Here are some interesting facts about volcanoes:
-
Magma is the name given to hot liquid rock inside a volcano. Once it leaves the volcano, it’s known as lava.
-
A volcano is a mountain that opens downward to a pool of molten rock below the surface of the earth. When pressure builds up, eruptions occur.
- In an eruption, gases and rock shoot up through the opening and spill over or fill the air with lava fragments. Eruptions can cause lava flows, hot ash flows, mudslides, avalanches, falling ash and floods.
- The danger area around a volcano covers about a 20-mile radius.
- Fresh volcanic ash, made of pulverized rock, can be harsh, acidic, gritty, glassy and smelly. The ash can cause damage to the lungs of older people, babies and people with respiratory problems.
- Volcanic lightning occurs mostly within the cloud of ash during an eruption, and is created by the friction of the ash rushing to the surface. Roughly 200 accounts of this lightning have been witnessed live.
-
The word “volcano” comes from the Roman name ‘Vulcan’ – the Roman god of fire.
-
Volcanoes are often found at meeting points of what are called “tectonic plates”. These plates are pieces of the Earth’s surface that fit together just like a jigsaw puzzle.
-
Volcanoes aren’t only found on the boundaries of tectonic plates, though.
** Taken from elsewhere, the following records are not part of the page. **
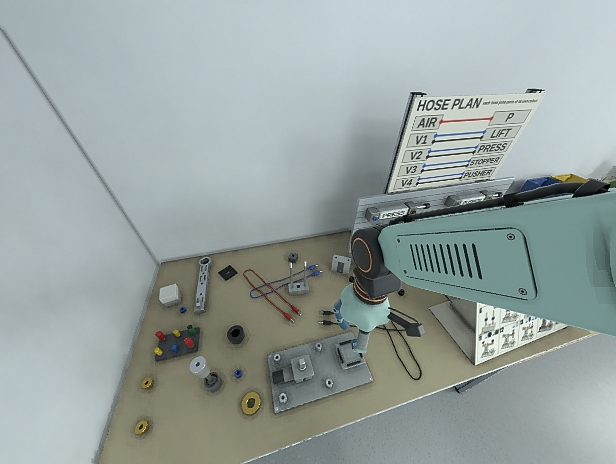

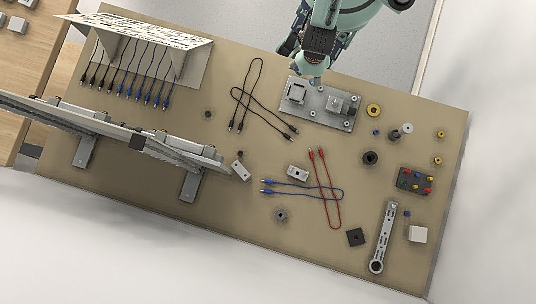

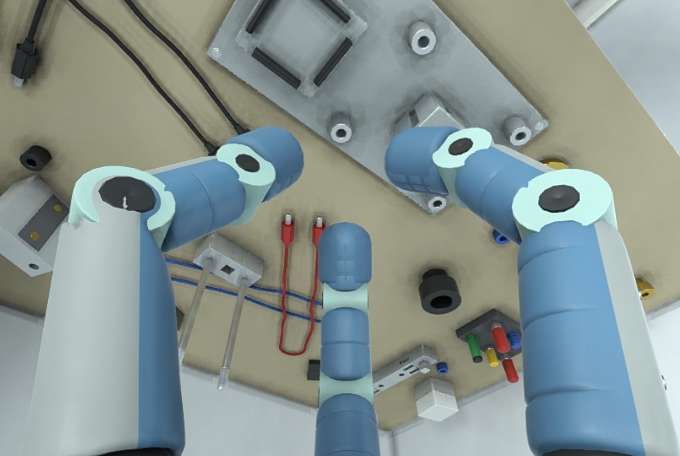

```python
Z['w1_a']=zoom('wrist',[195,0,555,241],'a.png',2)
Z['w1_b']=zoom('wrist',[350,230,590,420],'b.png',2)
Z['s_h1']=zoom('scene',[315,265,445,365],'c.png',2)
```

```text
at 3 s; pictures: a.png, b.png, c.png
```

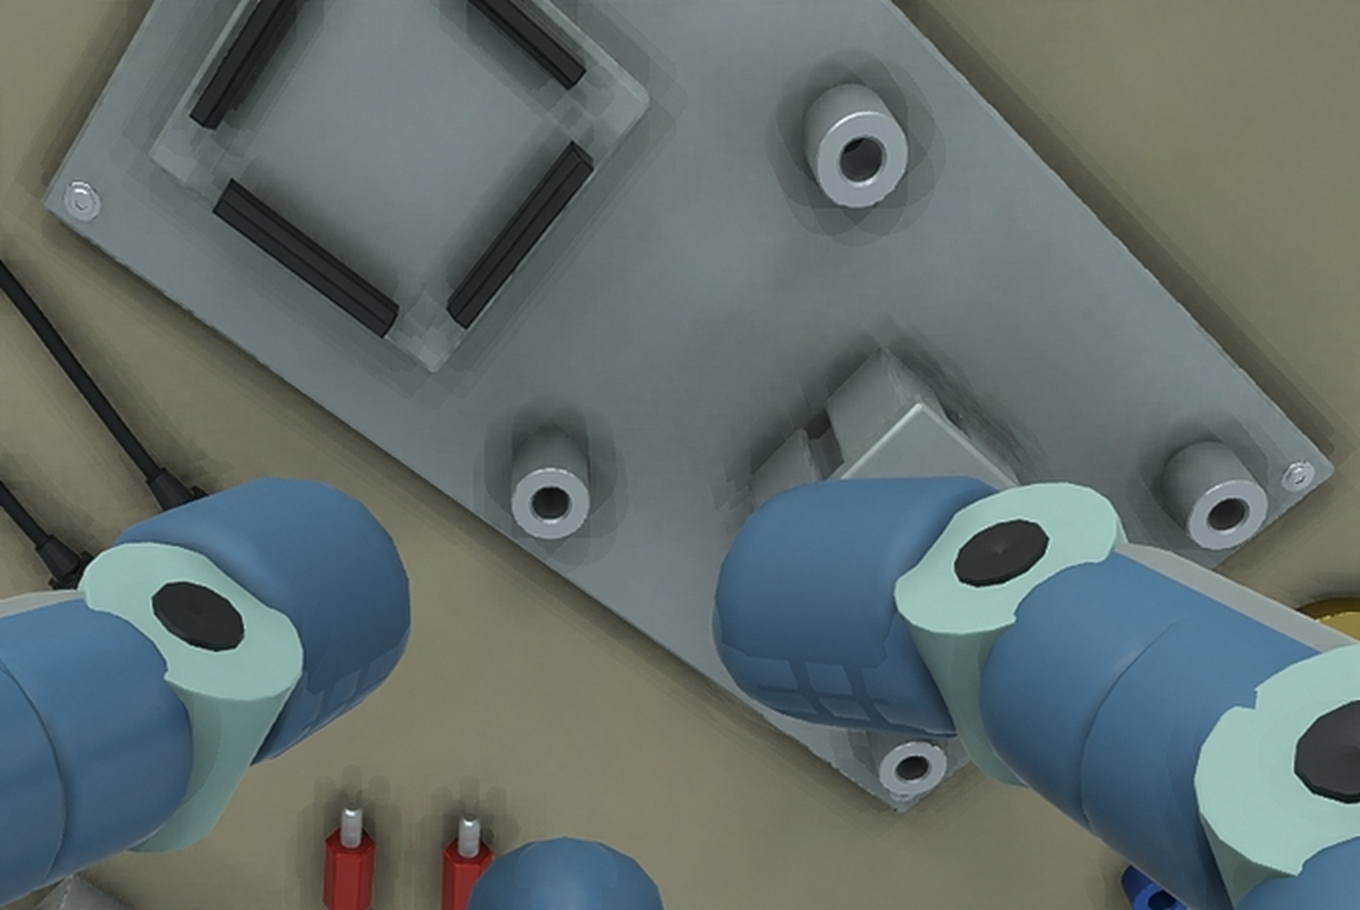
They can also occur over “mantle plumes”
-
Volcanoes are classified as active, dormant or extinct depending on the amount of volcanic activity happening. ‘Active’ means there’s regular activity, ‘dormant’ means there’s been recent activity but that it’s currently quiet and ‘extinct’, meaning it’s been so long since the last eruption that it’s unlikely to ever erupt again.
-
When you imagine a volcano, you might picture it as a large, slope-sided mountain, but volcanoes can actually be a variety of shapes. Shield (flat), composite (tall and thin), cinder cones (circular or oval cones), and lava domes (where dome-shaped deposits of hardened lava have built up around the vent, as the lava is too thick to flow very far).